"Tentative d'attentat" aux Champs-Elysées: une voiture contenant des explosifs percute un fourgon de gendarmerie

Un conducteur a percuté ce lundi, "a priori" volontairement, un fourgon de la gendarmerie sur la touristique avenue des Champs-Élysées à Paris, puis sa voiture a pris feu lors de l'impact, sans faire de victime, a-t-on appris de sources policières. 

Le véhicule contenait des armes mais aussi des explosifs, a déclaré le ministre français de l'Intérieur, Gérard Collomb, qui a parlé d'une "tentative d'attentat". "Une nouvelle fois les forces de sécurité en France ont été visées avec cette tentative d'attentat sur les Champs-Elysées", a-t-il dit lors d'une déclaration à la presse, non loin des lieux où s'est produit l'incident.

"Cette voiture contenait un certain nombre d'armes, d'explosifs permettant éventuellement de pouvoir faire sauter cette voiture", a-t-il ajouté. Il a précisé que le chauffeur de la voiture était mort. "Cela montre une fois de plus que le niveau de la menace en France est extrêmement élevé", a encore dit Gérard Collomb.

La section antiterroriste du parquet a été chargée de l'enquête.

Une arme a été trouvée sur le conducteur qui avait été extrait du véhicule par les forces de l'ordre, selon des sources concordantes.

Une équipe de démineurs était également sur place, selon la police.

Dans ce secteur, situé en plein cœur de la capitale française, un vaste périmètre de sécurité a été mis en place, la circulation a été bloquée par les autorités et la station de métro la plus proche a été fermée au public, a constaté une journaliste de l'AFP.

L'auteur de la tentative d'attentat était fiché depuis 2015 pour son appartenance à "la mouvance islamiste radicale", a-t-on appris de sources concordantes.

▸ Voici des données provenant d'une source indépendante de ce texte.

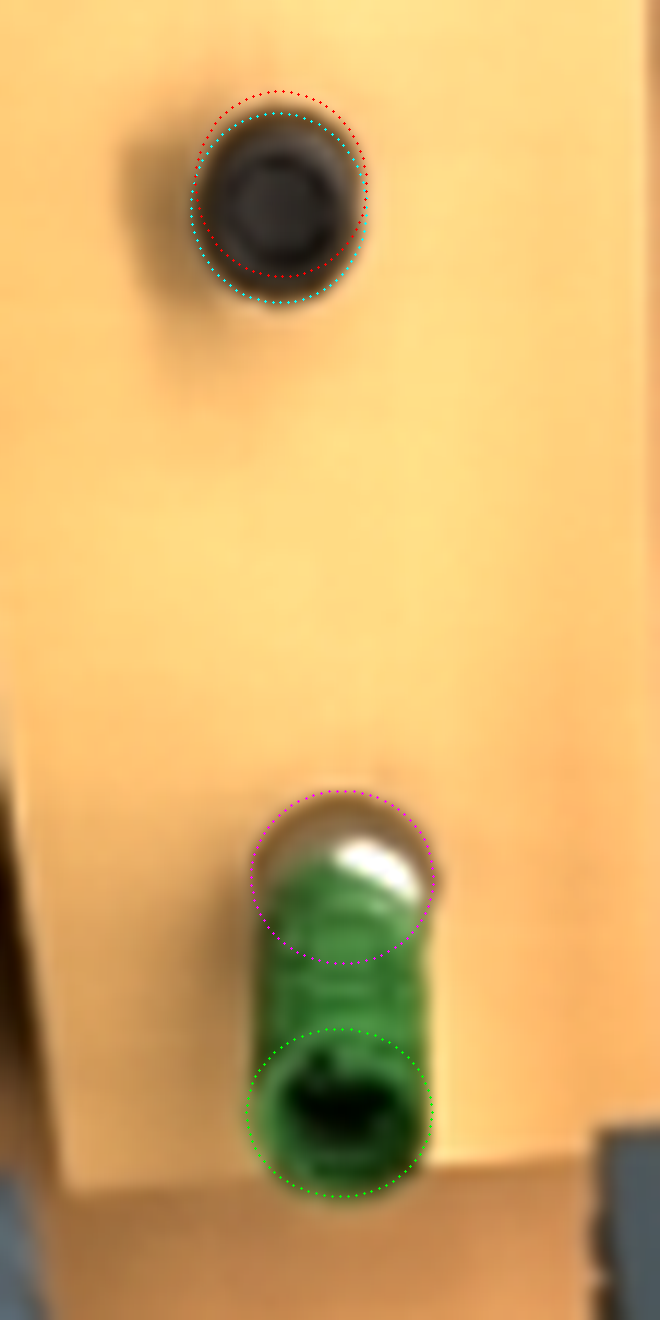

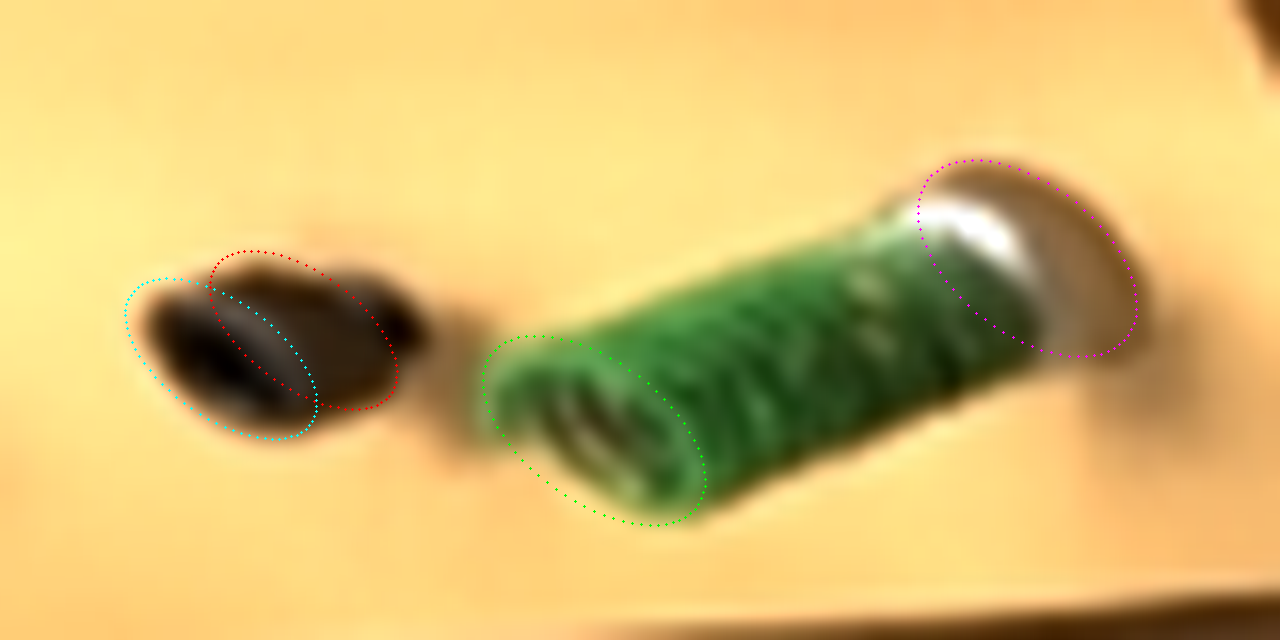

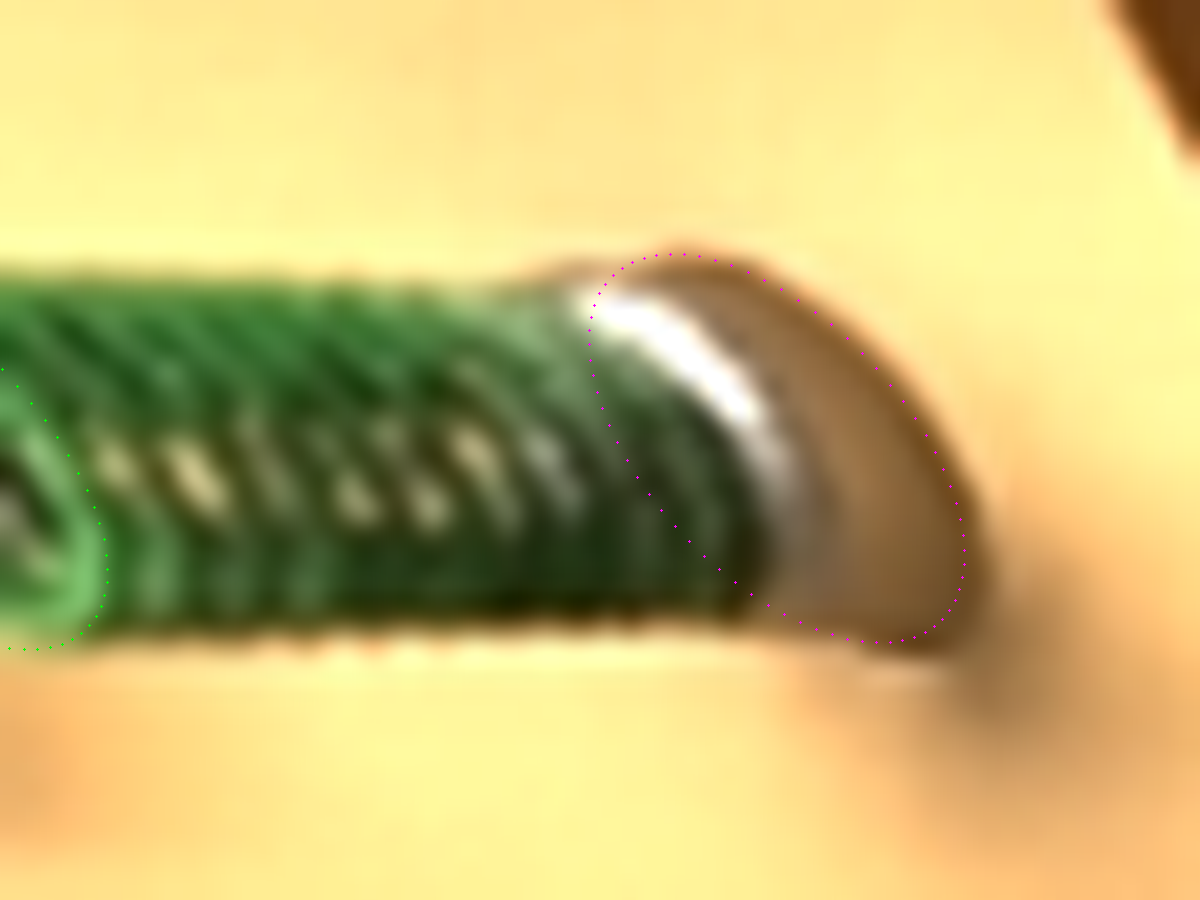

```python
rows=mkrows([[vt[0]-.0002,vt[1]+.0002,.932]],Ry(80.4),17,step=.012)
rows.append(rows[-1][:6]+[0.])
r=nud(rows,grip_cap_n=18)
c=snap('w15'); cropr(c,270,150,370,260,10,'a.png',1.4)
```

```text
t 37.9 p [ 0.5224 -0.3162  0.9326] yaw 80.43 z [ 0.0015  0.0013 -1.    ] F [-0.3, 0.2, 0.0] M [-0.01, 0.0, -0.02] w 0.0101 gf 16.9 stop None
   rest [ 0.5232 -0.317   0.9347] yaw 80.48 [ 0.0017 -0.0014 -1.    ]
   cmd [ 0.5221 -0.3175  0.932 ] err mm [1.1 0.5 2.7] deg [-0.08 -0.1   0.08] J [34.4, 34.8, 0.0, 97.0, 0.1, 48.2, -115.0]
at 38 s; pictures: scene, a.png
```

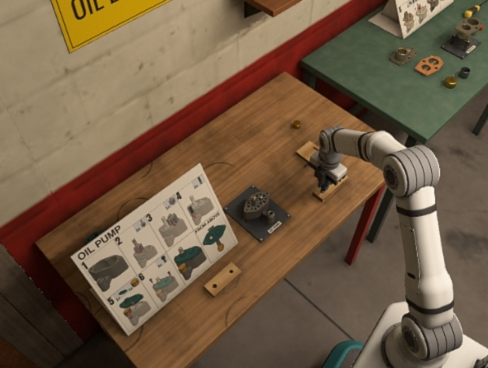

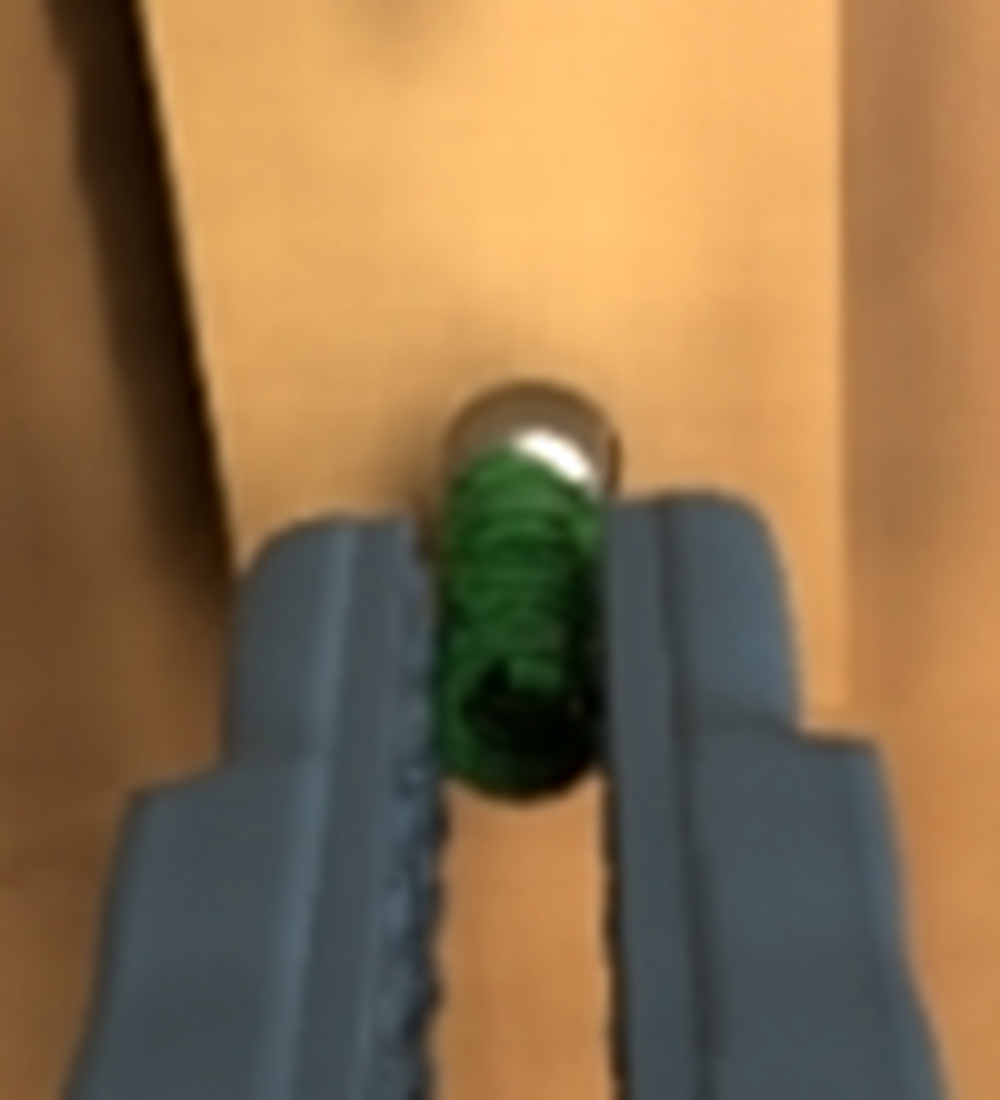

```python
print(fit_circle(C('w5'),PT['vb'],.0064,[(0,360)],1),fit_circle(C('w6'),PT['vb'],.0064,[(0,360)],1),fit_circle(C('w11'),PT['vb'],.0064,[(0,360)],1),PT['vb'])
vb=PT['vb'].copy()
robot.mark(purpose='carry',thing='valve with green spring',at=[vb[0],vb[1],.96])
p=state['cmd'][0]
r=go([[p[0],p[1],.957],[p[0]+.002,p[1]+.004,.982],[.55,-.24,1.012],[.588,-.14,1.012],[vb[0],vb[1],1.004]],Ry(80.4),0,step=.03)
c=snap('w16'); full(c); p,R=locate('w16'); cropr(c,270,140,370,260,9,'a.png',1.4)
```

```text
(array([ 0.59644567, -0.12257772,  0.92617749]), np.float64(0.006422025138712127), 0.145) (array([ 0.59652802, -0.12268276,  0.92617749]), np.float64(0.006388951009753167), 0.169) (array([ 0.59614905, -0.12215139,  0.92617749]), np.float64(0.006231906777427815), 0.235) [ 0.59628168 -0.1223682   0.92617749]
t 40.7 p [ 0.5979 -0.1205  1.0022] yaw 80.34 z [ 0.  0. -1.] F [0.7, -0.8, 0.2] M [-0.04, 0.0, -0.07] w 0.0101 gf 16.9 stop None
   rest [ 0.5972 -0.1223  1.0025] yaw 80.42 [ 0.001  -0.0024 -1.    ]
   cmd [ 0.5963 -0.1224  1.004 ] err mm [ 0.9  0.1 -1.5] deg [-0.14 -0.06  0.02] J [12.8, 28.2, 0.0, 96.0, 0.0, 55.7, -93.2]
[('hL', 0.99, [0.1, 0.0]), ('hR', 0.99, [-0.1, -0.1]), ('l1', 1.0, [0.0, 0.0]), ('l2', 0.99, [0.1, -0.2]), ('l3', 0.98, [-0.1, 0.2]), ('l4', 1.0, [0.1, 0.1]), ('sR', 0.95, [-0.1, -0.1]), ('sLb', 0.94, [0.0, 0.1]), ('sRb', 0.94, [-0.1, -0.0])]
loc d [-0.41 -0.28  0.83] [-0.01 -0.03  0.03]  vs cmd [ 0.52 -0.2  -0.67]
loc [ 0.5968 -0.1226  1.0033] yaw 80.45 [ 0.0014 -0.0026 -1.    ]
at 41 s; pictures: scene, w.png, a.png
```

La famille de cet homme, âgé de 31 ans, était également connue pour faire partie de la mouvance "salafiste", a indiqué une source proche du dossier. L'attaquant n'était pas connu de la justice, selon une source policière.

 

Un policier français vérifie que l'assaillant ne porte pas de bombe (vidéo diffusée sur Twitter par le Daily Mail)

Paris à nouveau ciblée

Cet incident intervient moins de deux semaines après l'attaque d'un policier sur le parvis de Notre-Dame à Paris par un homme armé d'un marteau qui, blessé et arrêté, a revendiqué être un "soldat" du groupe jihadiste Etat islamique.

Les derniers attentats ayant touché la France ont ciblé les forces de l'ordre.

Le 20 avril au soir, un policier a été assassiné sur les Champs-Elysées, juste avant le premier tour de la présidentielle française, après des attaques qui ont visé des militaires, sans les tuer, au musée du Louvre et à l'aéroport d'Orly.

La France est la cible répétée du groupe EI depuis les attentats du 13 novembre 2015, qui ont fait 130 morts.